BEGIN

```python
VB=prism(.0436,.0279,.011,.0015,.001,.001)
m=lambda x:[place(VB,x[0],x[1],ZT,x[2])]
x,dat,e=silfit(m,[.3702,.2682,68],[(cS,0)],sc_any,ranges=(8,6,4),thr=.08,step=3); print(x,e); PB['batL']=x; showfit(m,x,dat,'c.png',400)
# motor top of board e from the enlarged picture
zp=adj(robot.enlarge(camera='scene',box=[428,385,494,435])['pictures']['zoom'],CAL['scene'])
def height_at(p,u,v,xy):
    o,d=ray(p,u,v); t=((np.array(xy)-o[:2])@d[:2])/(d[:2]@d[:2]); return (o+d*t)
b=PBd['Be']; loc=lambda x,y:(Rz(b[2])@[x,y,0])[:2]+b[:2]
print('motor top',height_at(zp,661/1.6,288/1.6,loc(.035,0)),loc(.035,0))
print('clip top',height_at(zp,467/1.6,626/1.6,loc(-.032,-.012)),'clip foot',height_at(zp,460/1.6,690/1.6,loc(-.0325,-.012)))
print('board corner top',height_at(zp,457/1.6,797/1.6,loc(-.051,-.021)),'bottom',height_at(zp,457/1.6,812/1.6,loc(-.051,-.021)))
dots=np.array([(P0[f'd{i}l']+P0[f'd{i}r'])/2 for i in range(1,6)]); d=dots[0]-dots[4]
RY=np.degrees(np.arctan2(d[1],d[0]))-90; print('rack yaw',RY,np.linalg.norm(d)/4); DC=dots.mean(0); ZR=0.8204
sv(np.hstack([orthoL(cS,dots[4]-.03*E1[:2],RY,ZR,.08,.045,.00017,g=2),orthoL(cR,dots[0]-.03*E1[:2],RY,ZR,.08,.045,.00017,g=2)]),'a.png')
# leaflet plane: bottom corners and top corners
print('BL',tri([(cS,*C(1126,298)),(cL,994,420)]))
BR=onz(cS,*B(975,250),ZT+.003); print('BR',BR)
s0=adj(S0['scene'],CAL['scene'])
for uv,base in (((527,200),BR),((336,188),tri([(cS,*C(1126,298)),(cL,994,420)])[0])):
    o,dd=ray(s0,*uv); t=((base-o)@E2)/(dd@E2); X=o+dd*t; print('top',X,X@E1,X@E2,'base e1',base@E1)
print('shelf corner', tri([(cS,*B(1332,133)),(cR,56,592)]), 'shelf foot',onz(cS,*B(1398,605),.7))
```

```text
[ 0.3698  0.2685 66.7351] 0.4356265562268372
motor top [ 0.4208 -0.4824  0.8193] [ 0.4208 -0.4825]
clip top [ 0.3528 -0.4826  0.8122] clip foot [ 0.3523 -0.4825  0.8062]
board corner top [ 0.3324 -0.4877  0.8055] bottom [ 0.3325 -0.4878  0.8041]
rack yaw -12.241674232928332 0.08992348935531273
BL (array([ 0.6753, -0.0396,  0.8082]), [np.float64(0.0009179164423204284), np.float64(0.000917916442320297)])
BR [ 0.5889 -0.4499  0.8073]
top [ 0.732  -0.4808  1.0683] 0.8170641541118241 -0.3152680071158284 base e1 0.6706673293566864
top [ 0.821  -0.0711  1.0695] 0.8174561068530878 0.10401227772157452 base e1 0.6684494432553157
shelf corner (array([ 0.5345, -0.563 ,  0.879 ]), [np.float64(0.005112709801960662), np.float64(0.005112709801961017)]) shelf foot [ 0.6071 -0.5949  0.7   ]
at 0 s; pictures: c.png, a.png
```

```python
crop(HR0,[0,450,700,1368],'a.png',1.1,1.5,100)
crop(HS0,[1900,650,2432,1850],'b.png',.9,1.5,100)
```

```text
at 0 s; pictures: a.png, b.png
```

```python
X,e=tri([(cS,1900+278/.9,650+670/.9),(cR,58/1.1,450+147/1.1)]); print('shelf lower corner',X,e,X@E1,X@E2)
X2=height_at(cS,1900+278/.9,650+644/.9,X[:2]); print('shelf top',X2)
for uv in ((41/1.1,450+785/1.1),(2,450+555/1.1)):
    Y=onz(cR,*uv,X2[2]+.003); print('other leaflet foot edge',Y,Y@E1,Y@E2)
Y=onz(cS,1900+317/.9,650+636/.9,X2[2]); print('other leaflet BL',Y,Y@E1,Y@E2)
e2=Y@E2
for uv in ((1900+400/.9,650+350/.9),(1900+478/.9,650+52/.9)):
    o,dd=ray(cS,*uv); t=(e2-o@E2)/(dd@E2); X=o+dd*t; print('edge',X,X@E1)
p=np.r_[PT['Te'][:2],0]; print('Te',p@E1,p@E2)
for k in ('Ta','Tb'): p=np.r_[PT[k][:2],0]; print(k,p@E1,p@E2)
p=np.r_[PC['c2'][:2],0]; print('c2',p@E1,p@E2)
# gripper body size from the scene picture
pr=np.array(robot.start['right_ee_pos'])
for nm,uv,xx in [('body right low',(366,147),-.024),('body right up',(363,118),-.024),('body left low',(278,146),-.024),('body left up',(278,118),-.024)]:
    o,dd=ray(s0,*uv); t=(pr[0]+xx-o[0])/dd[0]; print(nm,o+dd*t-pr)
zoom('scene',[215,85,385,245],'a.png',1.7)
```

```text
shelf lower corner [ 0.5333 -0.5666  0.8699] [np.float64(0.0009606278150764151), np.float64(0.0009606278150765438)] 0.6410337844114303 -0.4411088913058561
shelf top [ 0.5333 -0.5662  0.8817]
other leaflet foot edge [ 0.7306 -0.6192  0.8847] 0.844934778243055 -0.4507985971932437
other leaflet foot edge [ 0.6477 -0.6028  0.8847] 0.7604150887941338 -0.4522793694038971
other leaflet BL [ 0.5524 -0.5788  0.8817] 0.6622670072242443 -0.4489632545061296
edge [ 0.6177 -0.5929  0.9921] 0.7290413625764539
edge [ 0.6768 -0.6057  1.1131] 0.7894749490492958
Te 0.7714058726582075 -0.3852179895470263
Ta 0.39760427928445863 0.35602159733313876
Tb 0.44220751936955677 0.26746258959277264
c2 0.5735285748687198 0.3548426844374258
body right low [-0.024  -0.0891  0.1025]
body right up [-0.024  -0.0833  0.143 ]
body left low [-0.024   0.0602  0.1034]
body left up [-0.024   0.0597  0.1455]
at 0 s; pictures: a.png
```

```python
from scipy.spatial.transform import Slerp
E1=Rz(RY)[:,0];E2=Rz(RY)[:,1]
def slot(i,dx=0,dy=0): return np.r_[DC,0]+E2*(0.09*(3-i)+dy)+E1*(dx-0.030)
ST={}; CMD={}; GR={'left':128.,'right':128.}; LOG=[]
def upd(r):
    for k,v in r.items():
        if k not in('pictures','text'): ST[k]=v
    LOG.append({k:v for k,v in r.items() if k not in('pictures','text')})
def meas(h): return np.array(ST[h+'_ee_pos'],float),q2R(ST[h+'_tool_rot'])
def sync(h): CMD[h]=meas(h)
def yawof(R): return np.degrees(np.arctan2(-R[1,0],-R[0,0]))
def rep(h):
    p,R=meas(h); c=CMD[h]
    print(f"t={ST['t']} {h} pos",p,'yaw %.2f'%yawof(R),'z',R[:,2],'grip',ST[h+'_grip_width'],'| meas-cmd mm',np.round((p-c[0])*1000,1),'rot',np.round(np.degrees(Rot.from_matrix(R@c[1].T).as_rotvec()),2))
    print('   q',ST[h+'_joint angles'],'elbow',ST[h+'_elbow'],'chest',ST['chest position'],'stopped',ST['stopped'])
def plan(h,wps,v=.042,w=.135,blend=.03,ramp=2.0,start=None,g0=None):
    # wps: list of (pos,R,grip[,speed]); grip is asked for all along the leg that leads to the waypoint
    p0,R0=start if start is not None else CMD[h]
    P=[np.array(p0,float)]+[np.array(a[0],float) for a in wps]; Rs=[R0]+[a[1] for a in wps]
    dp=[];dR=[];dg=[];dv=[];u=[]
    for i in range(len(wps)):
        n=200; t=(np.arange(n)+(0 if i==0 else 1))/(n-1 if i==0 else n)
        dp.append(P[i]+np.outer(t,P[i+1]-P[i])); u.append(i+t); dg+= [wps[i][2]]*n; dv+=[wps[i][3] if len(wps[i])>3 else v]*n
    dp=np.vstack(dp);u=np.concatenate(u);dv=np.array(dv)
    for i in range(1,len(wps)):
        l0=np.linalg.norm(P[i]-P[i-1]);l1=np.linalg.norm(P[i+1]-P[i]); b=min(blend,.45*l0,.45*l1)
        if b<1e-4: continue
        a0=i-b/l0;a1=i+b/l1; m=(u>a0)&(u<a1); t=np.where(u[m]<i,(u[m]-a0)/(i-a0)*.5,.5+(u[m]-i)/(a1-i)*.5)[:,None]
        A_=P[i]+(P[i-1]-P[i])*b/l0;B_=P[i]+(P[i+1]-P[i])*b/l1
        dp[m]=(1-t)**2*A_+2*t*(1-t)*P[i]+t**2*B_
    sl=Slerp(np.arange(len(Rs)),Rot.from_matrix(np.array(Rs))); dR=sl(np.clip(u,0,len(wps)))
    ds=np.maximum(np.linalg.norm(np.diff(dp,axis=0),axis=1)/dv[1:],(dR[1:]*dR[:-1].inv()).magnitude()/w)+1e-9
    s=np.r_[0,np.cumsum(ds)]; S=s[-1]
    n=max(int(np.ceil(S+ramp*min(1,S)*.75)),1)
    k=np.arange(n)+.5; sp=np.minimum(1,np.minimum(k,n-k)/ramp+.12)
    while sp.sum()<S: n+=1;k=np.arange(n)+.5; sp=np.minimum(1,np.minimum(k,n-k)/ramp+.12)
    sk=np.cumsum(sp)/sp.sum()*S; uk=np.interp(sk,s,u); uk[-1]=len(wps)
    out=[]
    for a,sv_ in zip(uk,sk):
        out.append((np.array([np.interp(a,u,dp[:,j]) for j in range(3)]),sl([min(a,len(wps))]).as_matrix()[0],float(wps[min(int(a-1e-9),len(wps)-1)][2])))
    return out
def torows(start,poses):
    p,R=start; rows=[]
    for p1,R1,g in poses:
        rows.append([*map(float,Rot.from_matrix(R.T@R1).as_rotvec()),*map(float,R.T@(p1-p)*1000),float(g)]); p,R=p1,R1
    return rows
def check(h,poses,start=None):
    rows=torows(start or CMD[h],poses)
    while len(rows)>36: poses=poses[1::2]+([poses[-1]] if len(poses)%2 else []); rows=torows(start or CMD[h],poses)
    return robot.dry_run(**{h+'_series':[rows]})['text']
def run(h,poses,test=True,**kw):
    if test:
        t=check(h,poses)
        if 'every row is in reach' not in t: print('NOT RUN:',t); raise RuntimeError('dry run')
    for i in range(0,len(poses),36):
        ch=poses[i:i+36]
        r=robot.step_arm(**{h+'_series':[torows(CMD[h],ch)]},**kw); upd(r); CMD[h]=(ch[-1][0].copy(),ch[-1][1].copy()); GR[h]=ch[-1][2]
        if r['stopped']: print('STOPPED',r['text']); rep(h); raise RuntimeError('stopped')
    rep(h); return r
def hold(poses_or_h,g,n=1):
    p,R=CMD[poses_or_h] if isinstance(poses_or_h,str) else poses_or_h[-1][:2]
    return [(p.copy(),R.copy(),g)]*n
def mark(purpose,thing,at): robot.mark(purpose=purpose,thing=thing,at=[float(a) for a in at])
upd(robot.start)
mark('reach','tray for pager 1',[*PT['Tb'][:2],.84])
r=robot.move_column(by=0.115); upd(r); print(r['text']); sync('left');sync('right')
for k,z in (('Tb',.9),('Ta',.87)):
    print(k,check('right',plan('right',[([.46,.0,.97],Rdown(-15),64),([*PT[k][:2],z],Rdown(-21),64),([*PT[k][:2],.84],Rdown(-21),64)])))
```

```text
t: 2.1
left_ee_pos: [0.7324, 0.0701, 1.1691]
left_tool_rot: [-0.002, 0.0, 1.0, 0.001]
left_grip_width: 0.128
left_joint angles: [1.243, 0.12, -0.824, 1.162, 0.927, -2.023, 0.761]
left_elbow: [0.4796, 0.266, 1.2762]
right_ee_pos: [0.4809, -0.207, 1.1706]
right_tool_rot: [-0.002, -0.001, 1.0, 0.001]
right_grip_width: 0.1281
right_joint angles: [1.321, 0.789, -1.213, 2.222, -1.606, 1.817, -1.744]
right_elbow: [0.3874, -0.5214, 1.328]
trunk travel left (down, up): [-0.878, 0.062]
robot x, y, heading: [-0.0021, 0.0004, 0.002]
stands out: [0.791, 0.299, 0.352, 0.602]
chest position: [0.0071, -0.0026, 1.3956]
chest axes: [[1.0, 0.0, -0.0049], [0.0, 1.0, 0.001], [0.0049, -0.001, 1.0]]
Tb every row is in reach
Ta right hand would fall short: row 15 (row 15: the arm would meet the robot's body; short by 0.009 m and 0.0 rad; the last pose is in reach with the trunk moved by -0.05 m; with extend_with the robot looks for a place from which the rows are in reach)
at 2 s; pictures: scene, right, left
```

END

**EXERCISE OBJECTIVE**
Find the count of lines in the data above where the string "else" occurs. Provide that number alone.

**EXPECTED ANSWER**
5